Révolution sociale ou socialiste ?

Dans son billet du jour, Favilla nous présente les revendications salariales des employés chinois comme une révolution socialiste similaire à celles qu’a connues l’Europe au 19ème siècle.

Sans doute pense-t-il qu’une mobilisation des ouvriers pour être rémunérés selon la richesse qu’ils créent est le symbole d’une lutte entre prolétaires et capitalistes ?

Dans ce cas, comment expliquer que ce sont les analyses « libérales » qui concluent toujours à la nécessité de protéger la partie la plus faible dans un contrat et particulièrement un contrat de travail ? A-t-il oublié que la naissance des syndicats est l’œuvre des penseurs libéraux ? Peut-être pense-t-il que la raison des suicides en Chine, ainsi que les récents lynchages d’enfants sont le fait de patrons qui ont aliéné leurs employés plutôt que l’expression d’un sentiment d’impuissance face à un pays qui « régule » l’information ou contrôle les créations d’entreprises pour ceux qui n’appartiennent pas au Parti ?

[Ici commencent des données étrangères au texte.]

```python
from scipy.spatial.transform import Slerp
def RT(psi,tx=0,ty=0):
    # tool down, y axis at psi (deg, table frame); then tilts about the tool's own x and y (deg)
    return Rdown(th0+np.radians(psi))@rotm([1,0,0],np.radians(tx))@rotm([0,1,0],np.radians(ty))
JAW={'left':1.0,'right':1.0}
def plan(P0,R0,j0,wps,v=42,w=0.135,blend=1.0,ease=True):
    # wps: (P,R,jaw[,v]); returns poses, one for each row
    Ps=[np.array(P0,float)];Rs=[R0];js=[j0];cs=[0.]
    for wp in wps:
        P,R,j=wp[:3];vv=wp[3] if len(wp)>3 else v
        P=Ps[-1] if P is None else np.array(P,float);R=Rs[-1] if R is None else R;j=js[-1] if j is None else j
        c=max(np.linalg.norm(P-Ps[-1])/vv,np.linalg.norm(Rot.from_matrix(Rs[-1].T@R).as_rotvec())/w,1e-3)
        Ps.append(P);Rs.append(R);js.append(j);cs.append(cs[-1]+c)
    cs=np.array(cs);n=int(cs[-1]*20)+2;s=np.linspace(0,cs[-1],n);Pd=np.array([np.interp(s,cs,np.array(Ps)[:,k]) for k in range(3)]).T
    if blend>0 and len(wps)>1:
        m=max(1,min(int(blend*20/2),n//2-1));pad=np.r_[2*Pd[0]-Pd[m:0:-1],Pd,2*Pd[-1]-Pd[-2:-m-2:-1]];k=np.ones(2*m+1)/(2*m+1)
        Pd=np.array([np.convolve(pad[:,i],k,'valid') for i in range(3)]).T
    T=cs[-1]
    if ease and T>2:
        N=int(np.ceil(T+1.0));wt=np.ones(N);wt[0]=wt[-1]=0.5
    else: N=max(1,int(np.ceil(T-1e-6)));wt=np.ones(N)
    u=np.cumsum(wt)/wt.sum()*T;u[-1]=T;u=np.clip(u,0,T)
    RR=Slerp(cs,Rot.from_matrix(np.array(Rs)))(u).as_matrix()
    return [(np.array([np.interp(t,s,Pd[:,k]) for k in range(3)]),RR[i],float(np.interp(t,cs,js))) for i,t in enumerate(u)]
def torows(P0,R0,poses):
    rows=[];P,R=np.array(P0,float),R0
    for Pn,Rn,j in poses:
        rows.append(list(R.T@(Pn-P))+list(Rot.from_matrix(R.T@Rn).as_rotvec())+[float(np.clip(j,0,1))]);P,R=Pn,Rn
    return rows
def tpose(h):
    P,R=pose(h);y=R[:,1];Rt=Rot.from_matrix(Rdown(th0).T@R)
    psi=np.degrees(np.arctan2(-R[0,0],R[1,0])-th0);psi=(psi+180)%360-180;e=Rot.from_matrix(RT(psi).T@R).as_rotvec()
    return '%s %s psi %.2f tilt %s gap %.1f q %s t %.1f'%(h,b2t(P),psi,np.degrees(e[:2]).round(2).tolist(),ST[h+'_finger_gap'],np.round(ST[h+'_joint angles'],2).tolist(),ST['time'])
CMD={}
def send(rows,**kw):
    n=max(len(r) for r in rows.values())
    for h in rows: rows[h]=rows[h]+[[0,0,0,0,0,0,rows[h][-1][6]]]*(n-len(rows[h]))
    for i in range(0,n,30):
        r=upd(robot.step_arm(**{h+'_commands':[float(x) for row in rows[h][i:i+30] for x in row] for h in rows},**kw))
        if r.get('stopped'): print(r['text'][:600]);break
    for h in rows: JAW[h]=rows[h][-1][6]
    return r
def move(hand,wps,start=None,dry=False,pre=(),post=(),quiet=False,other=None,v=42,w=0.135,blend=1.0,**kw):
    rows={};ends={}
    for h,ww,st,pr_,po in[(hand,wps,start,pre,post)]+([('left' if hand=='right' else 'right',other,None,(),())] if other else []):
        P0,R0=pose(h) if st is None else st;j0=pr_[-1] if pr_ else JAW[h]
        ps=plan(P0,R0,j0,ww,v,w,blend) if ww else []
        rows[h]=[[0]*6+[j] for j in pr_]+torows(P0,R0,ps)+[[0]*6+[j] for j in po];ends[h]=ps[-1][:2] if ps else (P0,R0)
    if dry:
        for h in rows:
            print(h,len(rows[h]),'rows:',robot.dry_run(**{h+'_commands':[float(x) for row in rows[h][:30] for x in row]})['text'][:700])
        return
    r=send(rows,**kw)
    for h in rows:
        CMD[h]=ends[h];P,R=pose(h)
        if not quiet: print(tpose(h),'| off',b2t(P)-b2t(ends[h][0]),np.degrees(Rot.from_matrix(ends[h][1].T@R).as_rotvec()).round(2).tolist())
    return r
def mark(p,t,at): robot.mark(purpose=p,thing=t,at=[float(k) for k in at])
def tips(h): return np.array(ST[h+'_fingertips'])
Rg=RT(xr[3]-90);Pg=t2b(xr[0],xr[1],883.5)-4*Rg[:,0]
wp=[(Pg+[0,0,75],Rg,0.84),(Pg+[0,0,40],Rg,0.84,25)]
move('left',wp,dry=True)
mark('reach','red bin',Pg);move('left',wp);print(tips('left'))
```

Rappelons-nous que la Chine a sombré dans la pauvreté lorsqu’elle a érigé la Muraille, qu’elle est devenue un acteur majeur lorsqu’elle a commencé à s’ouvrir et que les salaires augmentent grâce à cette ouverture aux autres pays…

Cette démonstration de force des ouvriers chinois n’est pas le reflet d’un combat contre le capitalisme mais l’expression du combat que mène le capitalisme contre un système qui ne peut que céder.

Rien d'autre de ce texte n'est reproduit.